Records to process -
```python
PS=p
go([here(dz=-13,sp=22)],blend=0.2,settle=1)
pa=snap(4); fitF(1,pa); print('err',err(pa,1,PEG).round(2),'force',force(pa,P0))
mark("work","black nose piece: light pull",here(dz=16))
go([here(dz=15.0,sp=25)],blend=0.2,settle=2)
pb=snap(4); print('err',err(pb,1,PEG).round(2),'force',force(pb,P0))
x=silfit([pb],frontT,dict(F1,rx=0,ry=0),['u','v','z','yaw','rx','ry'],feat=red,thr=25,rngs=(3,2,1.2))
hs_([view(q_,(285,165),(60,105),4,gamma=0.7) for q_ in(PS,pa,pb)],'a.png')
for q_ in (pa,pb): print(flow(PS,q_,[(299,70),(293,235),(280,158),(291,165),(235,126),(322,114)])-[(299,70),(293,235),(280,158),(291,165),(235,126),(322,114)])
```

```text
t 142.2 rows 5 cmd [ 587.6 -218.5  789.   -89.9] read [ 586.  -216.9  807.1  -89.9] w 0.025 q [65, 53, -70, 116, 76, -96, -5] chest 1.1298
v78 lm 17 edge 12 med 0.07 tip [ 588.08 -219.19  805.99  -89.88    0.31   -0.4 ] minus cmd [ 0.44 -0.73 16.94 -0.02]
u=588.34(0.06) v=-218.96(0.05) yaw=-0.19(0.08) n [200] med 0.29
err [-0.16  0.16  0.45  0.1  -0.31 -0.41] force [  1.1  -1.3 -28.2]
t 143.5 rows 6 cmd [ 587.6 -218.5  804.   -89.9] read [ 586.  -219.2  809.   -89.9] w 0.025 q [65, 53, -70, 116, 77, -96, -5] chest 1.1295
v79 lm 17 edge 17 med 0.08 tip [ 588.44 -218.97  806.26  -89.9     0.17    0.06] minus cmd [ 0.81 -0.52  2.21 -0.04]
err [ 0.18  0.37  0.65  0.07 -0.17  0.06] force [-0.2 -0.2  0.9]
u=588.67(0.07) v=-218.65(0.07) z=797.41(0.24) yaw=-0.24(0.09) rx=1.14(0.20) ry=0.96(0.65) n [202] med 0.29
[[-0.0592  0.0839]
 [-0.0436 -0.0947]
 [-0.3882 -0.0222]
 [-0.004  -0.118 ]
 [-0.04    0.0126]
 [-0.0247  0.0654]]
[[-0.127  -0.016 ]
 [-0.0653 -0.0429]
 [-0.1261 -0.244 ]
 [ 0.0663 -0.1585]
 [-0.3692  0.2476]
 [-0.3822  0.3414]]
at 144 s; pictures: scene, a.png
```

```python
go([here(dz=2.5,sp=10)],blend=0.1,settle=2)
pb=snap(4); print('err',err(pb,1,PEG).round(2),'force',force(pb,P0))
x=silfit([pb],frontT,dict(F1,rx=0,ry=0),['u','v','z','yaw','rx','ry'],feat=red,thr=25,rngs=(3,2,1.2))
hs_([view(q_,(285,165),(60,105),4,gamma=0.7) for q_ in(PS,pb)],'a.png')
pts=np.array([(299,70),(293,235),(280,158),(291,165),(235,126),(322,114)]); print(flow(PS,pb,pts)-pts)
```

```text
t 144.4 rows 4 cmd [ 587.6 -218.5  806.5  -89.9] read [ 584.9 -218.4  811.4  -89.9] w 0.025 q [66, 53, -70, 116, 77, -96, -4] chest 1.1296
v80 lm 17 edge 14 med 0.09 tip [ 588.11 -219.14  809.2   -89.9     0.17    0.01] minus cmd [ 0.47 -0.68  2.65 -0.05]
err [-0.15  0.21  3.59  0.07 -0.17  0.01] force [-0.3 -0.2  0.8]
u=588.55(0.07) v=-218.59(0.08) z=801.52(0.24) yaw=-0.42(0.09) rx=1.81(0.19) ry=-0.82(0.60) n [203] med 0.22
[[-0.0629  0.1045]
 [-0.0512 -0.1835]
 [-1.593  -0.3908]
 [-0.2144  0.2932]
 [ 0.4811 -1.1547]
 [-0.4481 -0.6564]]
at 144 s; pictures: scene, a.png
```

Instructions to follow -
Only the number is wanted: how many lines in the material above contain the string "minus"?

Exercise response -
3